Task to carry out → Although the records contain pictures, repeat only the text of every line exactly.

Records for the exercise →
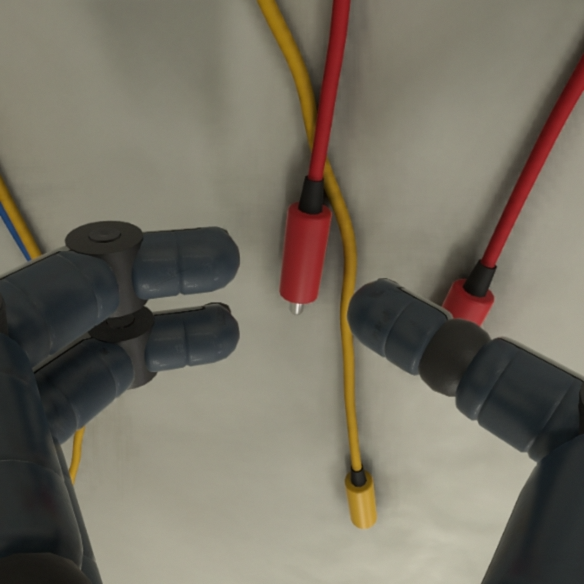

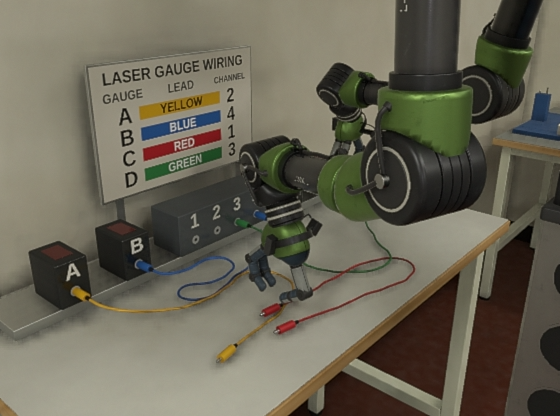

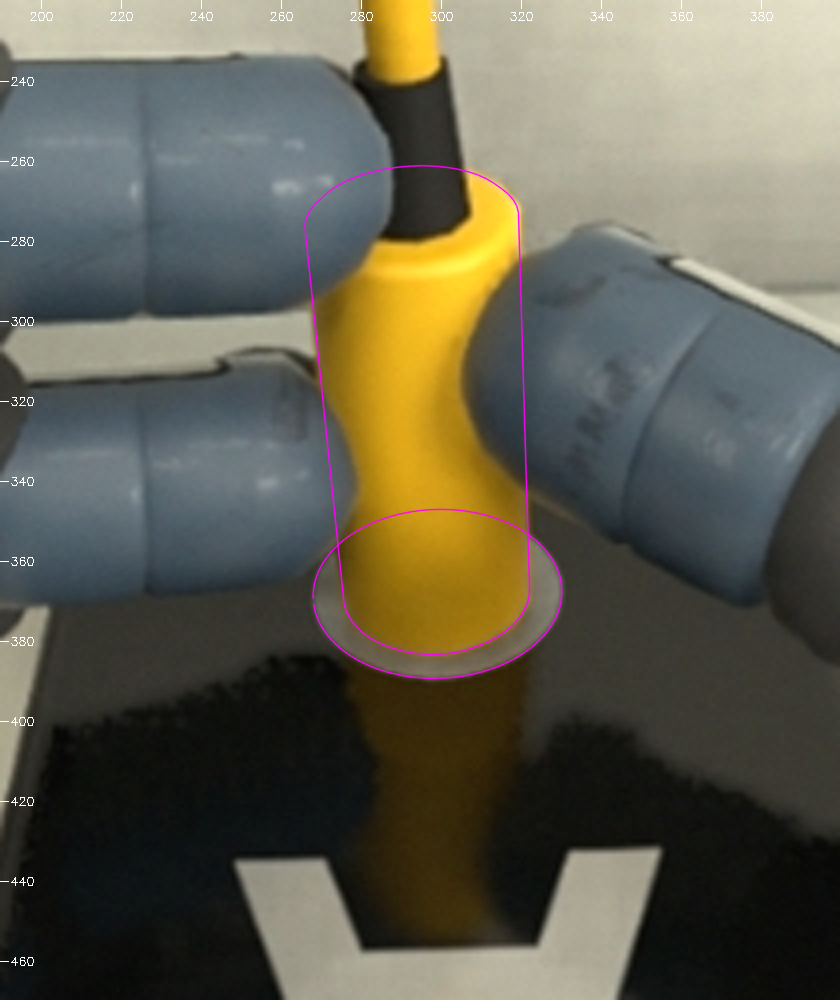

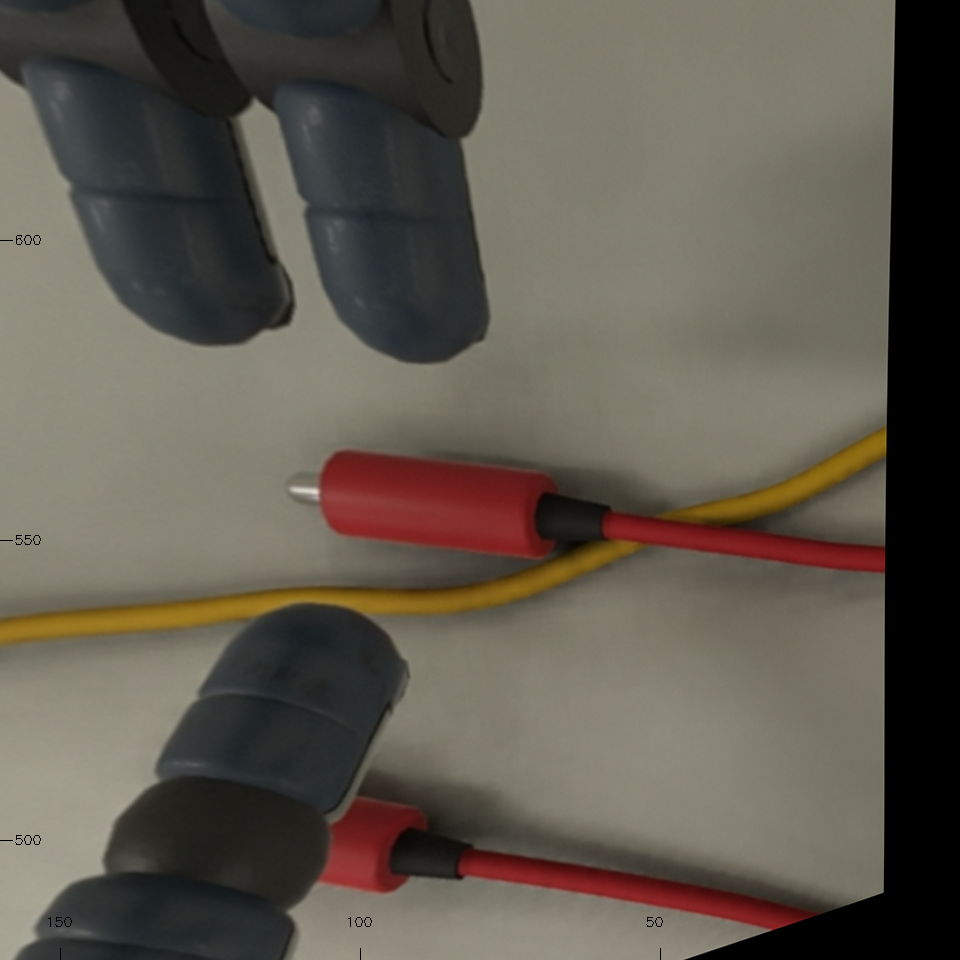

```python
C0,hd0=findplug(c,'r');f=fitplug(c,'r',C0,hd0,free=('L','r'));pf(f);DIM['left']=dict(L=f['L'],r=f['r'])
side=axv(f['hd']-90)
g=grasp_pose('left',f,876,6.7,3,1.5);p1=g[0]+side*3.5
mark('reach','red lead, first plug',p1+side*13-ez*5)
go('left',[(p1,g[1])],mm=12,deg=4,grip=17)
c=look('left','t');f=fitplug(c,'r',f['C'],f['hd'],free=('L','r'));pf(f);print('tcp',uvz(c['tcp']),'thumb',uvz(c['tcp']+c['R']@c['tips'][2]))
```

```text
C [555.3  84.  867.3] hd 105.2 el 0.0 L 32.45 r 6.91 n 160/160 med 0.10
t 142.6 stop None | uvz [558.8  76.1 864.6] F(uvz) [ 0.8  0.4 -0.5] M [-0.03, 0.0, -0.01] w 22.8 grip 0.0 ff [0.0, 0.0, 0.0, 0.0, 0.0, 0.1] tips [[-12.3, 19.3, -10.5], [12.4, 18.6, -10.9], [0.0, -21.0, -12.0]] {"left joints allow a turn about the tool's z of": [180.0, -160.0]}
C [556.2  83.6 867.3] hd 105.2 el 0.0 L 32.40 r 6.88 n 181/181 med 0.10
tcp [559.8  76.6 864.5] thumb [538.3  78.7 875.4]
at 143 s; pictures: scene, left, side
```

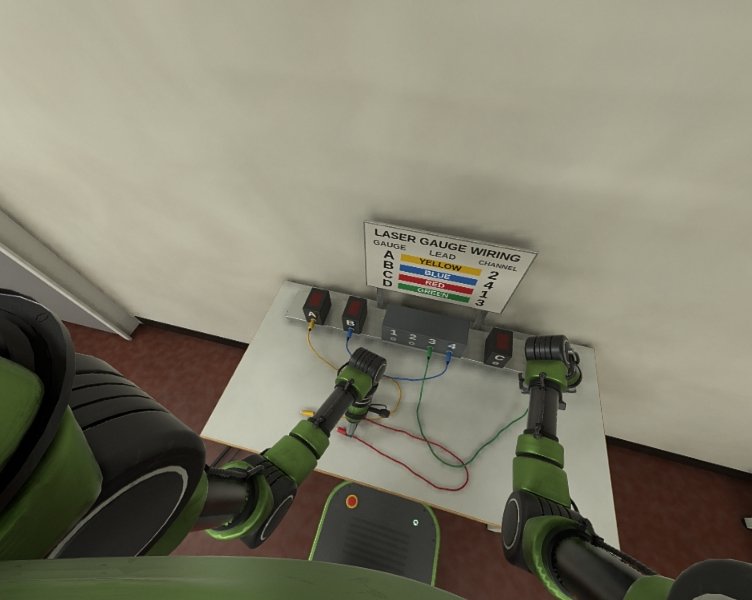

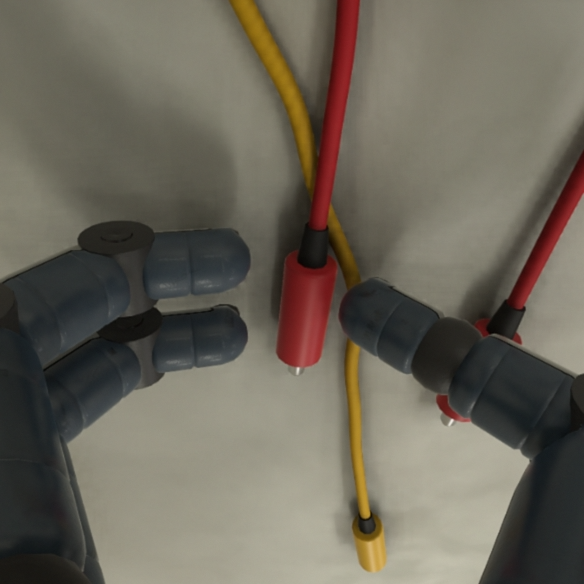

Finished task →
```python
C0,hd0=findplug(c,'r');f=fitplug(c,'r',C0,hd0,free=('L','r'));pf(f);DIM['left']=dict(L=f['L'],r=f['r'])
side=axv(f['hd']-90)
g=grasp_pose('left',f,876,6.7,3,1.5);p1=g[0]+side*3.5
mark('reach','red lead, first plug',p1+side*13-ez*5)
go('left',[(p1,g[1])],mm=12,deg=4,grip=17)
c=look('left','t');f=fitplug(c,'r',f['C'],f['hd'],free=('L','r'));pf(f);print('tcp',uvz(c['tcp']),'thumb',uvz(c['tcp']+c['R']@c['tips'][2]))
```

```text
C [555.3  84.  867.3] hd 105.2 el 0.0 L 32.45 r 6.91 n 160/160 med 0.10
t 142.6 stop None | uvz [558.8  76.1 864.6] F(uvz) [ 0.8  0.4 -0.5] M [-0.03, 0.0, -0.01] w 22.8 grip 0.0 ff [0.0, 0.0, 0.0, 0.0, 0.0, 0.1] tips [[-12.3, 19.3, -10.5], [12.4, 18.6, -10.9], [0.0, -21.0, -12.0]] {"left joints allow a turn about the tool's z of": [180.0, -160.0]}
C [556.2  83.6 867.3] hd 105.2 el 0.0 L 32.40 r 6.88 n 181/181 med 0.10
tcp [559.8  76.6 864.5] thumb [538.3  78.7 875.4]
at 143 s; pictures: scene, left, side
```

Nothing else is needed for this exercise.